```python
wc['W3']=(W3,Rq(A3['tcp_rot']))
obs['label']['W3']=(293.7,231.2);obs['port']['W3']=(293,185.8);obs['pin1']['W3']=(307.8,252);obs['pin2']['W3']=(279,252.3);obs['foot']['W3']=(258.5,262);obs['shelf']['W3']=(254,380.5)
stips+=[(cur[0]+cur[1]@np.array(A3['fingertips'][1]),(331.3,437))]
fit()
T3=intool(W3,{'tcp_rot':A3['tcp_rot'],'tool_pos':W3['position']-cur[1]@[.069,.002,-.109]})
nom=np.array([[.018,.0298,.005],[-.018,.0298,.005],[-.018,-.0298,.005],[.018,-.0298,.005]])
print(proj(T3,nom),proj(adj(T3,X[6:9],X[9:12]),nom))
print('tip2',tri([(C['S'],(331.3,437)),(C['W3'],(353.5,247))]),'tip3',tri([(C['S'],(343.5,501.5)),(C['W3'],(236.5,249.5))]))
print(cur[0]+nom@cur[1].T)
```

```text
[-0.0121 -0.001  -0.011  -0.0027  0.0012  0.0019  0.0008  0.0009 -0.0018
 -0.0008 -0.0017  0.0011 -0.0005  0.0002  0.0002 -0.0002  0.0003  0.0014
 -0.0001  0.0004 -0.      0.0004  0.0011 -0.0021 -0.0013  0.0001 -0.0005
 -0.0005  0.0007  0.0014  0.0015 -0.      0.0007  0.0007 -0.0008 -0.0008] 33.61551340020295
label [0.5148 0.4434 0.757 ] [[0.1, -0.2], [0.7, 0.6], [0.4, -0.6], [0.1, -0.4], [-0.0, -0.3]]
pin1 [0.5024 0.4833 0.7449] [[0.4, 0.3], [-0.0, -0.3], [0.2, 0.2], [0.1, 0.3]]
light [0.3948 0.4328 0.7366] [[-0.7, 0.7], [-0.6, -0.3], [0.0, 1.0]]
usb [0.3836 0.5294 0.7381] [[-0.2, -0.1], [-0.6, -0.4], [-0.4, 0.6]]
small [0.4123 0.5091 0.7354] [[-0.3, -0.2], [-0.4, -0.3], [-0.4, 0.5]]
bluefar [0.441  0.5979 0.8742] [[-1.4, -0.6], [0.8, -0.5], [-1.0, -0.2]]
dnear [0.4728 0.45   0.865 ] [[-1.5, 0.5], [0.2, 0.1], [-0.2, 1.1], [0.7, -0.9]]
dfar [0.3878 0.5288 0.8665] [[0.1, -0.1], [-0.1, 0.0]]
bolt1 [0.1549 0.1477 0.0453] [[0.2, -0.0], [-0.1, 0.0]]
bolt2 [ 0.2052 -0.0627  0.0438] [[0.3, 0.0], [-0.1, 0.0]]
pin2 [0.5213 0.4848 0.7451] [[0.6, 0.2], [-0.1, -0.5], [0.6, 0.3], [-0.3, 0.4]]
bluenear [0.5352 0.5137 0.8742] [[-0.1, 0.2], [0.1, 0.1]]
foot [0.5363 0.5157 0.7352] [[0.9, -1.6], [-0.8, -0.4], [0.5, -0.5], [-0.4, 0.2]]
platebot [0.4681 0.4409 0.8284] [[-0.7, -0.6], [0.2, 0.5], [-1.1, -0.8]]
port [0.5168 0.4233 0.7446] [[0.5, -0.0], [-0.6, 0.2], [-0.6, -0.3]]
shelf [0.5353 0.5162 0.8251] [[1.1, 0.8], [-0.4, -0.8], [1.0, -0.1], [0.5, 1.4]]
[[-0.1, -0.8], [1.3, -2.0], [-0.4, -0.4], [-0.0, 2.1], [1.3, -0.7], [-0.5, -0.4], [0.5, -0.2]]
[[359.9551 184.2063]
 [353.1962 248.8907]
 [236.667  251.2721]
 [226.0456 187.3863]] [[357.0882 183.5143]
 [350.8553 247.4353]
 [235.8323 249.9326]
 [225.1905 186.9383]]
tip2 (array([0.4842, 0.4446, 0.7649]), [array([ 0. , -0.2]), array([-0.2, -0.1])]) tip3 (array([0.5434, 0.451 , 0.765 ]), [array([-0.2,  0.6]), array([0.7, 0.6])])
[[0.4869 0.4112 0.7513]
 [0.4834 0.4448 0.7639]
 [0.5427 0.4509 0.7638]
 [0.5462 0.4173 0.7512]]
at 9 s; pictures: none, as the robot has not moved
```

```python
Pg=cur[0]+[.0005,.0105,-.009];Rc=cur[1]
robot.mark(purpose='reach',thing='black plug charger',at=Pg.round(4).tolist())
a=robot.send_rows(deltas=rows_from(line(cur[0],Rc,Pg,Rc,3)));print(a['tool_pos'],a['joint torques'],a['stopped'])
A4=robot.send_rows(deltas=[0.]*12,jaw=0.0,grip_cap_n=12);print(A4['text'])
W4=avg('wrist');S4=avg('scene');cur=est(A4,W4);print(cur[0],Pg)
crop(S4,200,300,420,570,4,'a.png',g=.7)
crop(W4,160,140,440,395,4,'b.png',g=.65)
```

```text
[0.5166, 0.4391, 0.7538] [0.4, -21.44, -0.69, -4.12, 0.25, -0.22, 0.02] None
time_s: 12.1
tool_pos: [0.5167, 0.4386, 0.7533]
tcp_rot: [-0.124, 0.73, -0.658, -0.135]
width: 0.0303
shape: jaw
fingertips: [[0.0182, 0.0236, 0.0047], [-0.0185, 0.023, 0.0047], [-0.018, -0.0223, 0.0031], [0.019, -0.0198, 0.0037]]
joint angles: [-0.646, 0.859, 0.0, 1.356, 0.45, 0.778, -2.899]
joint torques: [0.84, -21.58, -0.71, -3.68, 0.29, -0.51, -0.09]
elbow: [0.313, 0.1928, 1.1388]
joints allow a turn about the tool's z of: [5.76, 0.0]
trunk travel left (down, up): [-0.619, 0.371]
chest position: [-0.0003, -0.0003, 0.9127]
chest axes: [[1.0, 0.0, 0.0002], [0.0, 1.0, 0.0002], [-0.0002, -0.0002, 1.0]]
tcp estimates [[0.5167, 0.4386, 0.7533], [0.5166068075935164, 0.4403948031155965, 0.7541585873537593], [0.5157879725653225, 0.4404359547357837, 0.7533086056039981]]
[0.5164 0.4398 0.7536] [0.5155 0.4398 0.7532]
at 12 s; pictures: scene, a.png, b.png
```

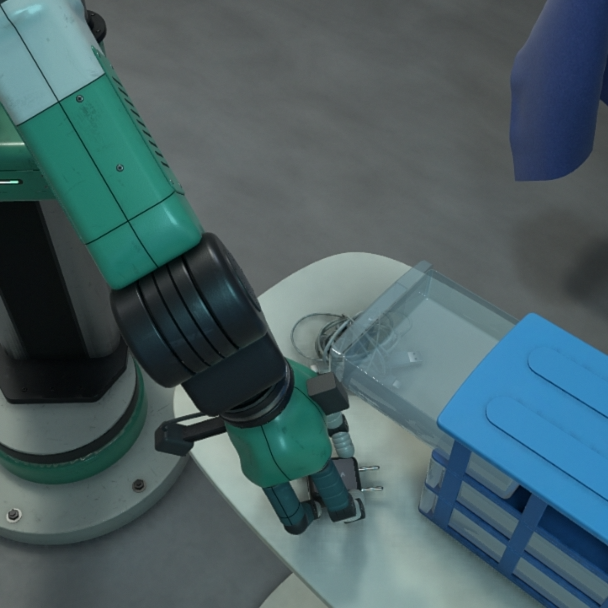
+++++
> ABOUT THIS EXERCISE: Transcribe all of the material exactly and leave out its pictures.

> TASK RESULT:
```python
wc['W3']=(W3,Rq(A3['tcp_rot']))
obs['label']['W3']=(293.7,231.2);obs['port']['W3']=(293,185.8);obs['pin1']['W3']=(307.8,252);obs['pin2']['W3']=(279,252.3);obs['foot']['W3']=(258.5,262);obs['shelf']['W3']=(254,380.5)
stips+=[(cur[0]+cur[1]@np.array(A3['fingertips'][1]),(331.3,437))]
fit()
T3=intool(W3,{'tcp_rot':A3['tcp_rot'],'tool_pos':W3['position']-cur[1]@[.069,.002,-.109]})
nom=np.array([[.018,.0298,.005],[-.018,.0298,.005],[-.018,-.0298,.005],[.018,-.0298,.005]])
print(proj(T3,nom),proj(adj(T3,X[6:9],X[9:12]),nom))
print('tip2',tri([(C['S'],(331.3,437)),(C['W3'],(353.5,247))]),'tip3',tri([(C['S'],(343.5,501.5)),(C['W3'],(236.5,249.5))]))
print(cur[0]+nom@cur[1].T)
```

```text
[-0.0121 -0.001  -0.011  -0.0027  0.0012  0.0019  0.0008  0.0009 -0.0018
 -0.0008 -0.0017  0.0011 -0.0005  0.0002  0.0002 -0.0002  0.0003  0.0014
 -0.0001  0.0004 -0.      0.0004  0.0011 -0.0021 -0.0013  0.0001 -0.0005
 -0.0005  0.0007  0.0014  0.0015 -0.      0.0007  0.0007 -0.0008 -0.0008] 33.61551340020295
label [0.5148 0.4434 0.757 ] [[0.1, -0.2], [0.7, 0.6], [0.4, -0.6], [0.1, -0.4], [-0.0, -0.3]]
pin1 [0.5024 0.4833 0.7449] [[0.4, 0.3], [-0.0, -0.3], [0.2, 0.2], [0.1, 0.3]]
light [0.3948 0.4328 0.7366] [[-0.7, 0.7], [-0.6, -0.3], [0.0, 1.0]]
usb [0.3836 0.5294 0.7381] [[-0.2, -0.1], [-0.6, -0.4], [-0.4, 0.6]]
small [0.4123 0.5091 0.7354] [[-0.3, -0.2], [-0.4, -0.3], [-0.4, 0.5]]
bluefar [0.441  0.5979 0.8742] [[-1.4, -0.6], [0.8, -0.5], [-1.0, -0.2]]
dnear [0.4728 0.45   0.865 ] [[-1.5, 0.5], [0.2, 0.1], [-0.2, 1.1], [0.7, -0.9]]
dfar [0.3878 0.5288 0.8665] [[0.1, -0.1], [-0.1, 0.0]]
bolt1 [0.1549 0.1477 0.0453] [[0.2, -0.0], [-0.1, 0.0]]
bolt2 [ 0.2052 -0.0627  0.0438] [[0.3, 0.0], [-0.1, 0.0]]
pin2 [0.5213 0.4848 0.7451] [[0.6, 0.2], [-0.1, -0.5], [0.6, 0.3], [-0.3, 0.4]]
bluenear [0.5352 0.5137 0.8742] [[-0.1, 0.2], [0.1, 0.1]]
foot [0.5363 0.5157 0.7352] [[0.9, -1.6], [-0.8, -0.4], [0.5, -0.5], [-0.4, 0.2]]
platebot [0.4681 0.4409 0.8284] [[-0.7, -0.6], [0.2, 0.5], [-1.1, -0.8]]
port [0.5168 0.4233 0.7446] [[0.5, -0.0], [-0.6, 0.2], [-0.6, -0.3]]
shelf [0.5353 0.5162 0.8251] [[1.1, 0.8], [-0.4, -0.8], [1.0, -0.1], [0.5, 1.4]]
[[-0.1, -0.8], [1.3, -2.0], [-0.4, -0.4], [-0.0, 2.1], [1.3, -0.7], [-0.5, -0.4], [0.5, -0.2]]
[[359.9551 184.2063]
 [353.1962 248.8907]
 [236.667  251.2721]
 [226.0456 187.3863]] [[357.0882 183.5143]
 [350.8553 247.4353]
 [235.8323 249.9326]
 [225.1905 186.9383]]
tip2 (array([0.4842, 0.4446, 0.7649]), [array([ 0. , -0.2]), array([-0.2, -0.1])]) tip3 (array([0.5434, 0.451 , 0.765 ]), [array([-0.2,  0.6]), array([0.7, 0.6])])
[[0.4869 0.4112 0.7513]
 [0.4834 0.4448 0.7639]
 [0.5427 0.4509 0.7638]
 [0.5462 0.4173 0.7512]]
at 9 s; pictures: none, as the robot has not moved
```

```python
Pg=cur[0]+[.0005,.0105,-.009];Rc=cur[1]
robot.mark(purpose='reach',thing='black plug charger',at=Pg.round(4).tolist())
a=robot.send_rows(deltas=rows_from(line(cur[0],Rc,Pg,Rc,3)));print(a['tool_pos'],a['joint torques'],a['stopped'])
A4=robot.send_rows(deltas=[0.]*12,jaw=0.0,grip_cap_n=12);print(A4['text'])
W4=avg('wrist');S4=avg('scene');cur=est(A4,W4);print(cur[0],Pg)
crop(S4,200,300,420,570,4,'a.png',g=.7)
crop(W4,160,140,440,395,4,'b.png',g=.65)
```

```text
[0.5166, 0.4391, 0.7538] [0.4, -21.44, -0.69, -4.12, 0.25, -0.22, 0.02] None
time_s: 12.1
tool_pos: [0.5167, 0.4386, 0.7533]
tcp_rot: [-0.124, 0.73, -0.658, -0.135]
width: 0.0303
shape: jaw
fingertips: [[0.0182, 0.0236, 0.0047], [-0.0185, 0.023, 0.0047], [-0.018, -0.0223, 0.0031], [0.019, -0.0198, 0.0037]]
joint angles: [-0.646, 0.859, 0.0, 1.356, 0.45, 0.778, -2.899]
joint torques: [0.84, -21.58, -0.71, -3.68, 0.29, -0.51, -0.09]
elbow: [0.313, 0.1928, 1.1388]
joints allow a turn about the tool's z of: [5.76, 0.0]
trunk travel left (down, up): [-0.619, 0.371]
chest position: [-0.0003, -0.0003, 0.9127]
chest axes: [[1.0, 0.0, 0.0002], [0.0, 1.0, 0.0002], [-0.0002, -0.0002, 1.0]]
tcp estimates [[0.5167, 0.4386, 0.7533], [0.5166068075935164, 0.4403948031155965, 0.7541585873537593], [0.5157879725653225, 0.4404359547357837, 0.7533086056039981]]
[0.5164 0.4398 0.7536] [0.5155 0.4398 0.7532]
at 12 s; pictures: scene, a.png, b.png
```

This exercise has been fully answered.